No han pasado tantos años desde que muchas mujeres españolas se bañaban en el mar con enaguas, desde que la muerte de un familiar imponía a una adolescente un luto riguroso que ya no se quitaba jamás, desde que el recato femenino la obligaba a llevar mantilla en la iglesia, las mangas hasta el codo y la falda por debajo de la rodilla, desde que las abuelas se cubrían la cabeza con un pañuelo negro anudado en la barbilla para salir de casa, desde que la esposa estaba jurídicamente atada al marido, desde que una chica en bikini en la playa provocaba un escándalo hasta el punto que podía ser detenida por la Guardia Civil.

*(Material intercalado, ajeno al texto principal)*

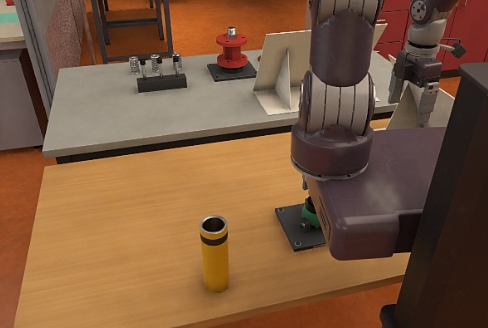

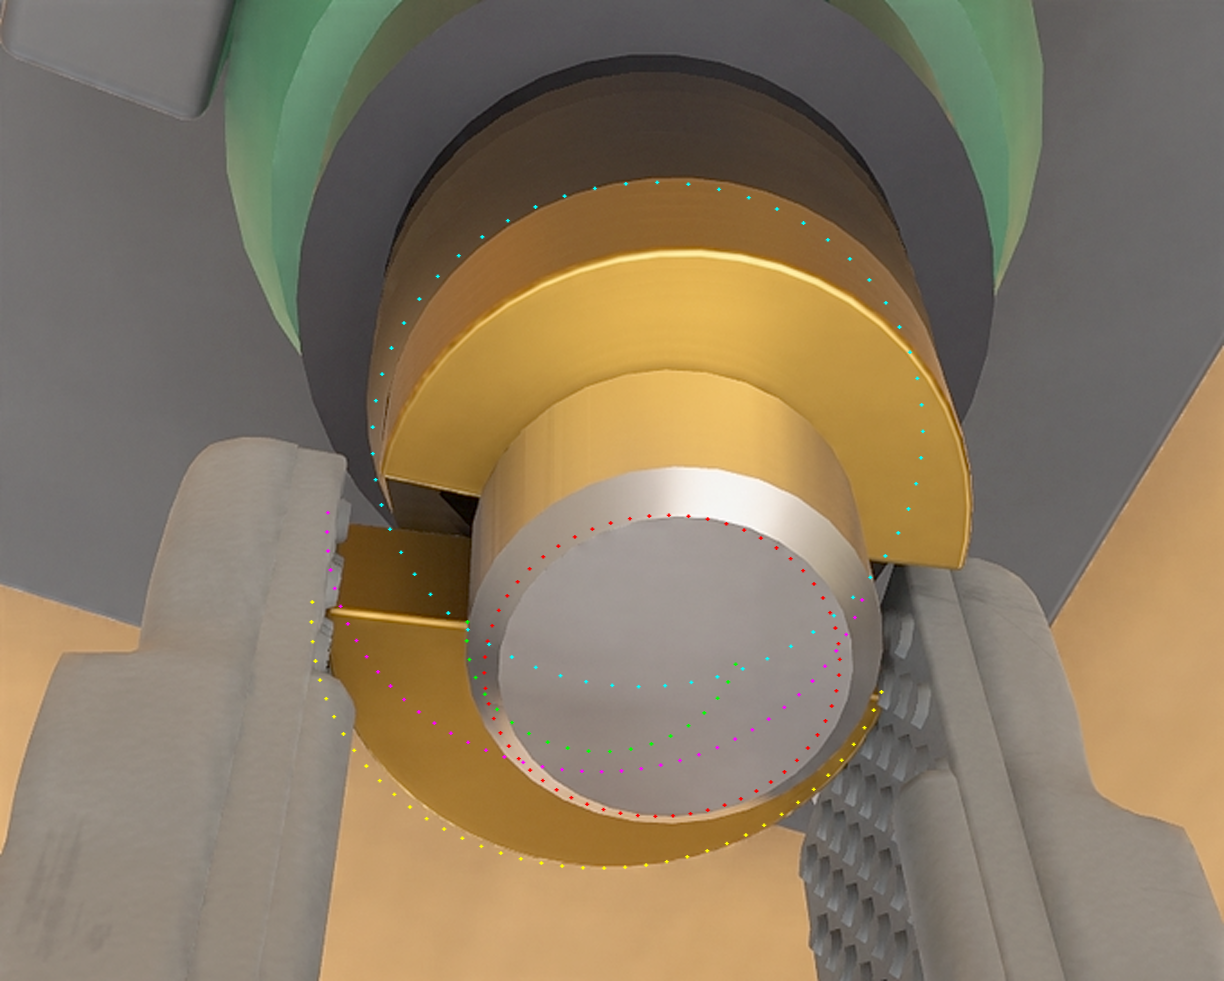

Fue el contagio con las jóvenes europeas que ejercían su libertad en nuestras playas el que acabó con los vestigios de una vieja moral, aunque todavía queda algún juez que ante una agresión sexual tiende a culpar a la mujer de haber provocado al violador por la forma licenciosa en el vestir.
Se debate ahora la cuestión de prohibir o tolerar entre nosotros el velo que el islam impone a sus mujeres. El velo o el burka son símbolos de la absoluta sumisión de la hija o la esposa ante el padre o el marido musulmán, que cree que les pertenecen en propiedad y les da derecho a taparlas de arriba abajo para que en la calle no provoquen deseos impuros ni nadie pueda mancillarlas con miradas obscenas.
Eso mismo les sucedía a muchas mujeres españolas no hace tantos años. Pero prohibir directamente el velo musulmán supone usar las mismas armas del fanatismo religioso y contra lo que parece, es una señal de debilidad, una forma de dar la batalla por perdida. Por el contrario, la tolerancia y la libertad son la fortaleza de nuestra cultura. Da igual que una mujer lleve velo o un pollo frito en la cabeza. Al final la libertad por contagio acaba por derribar todas las barreras. Así salió vencedor el bikini frente a las enaguas.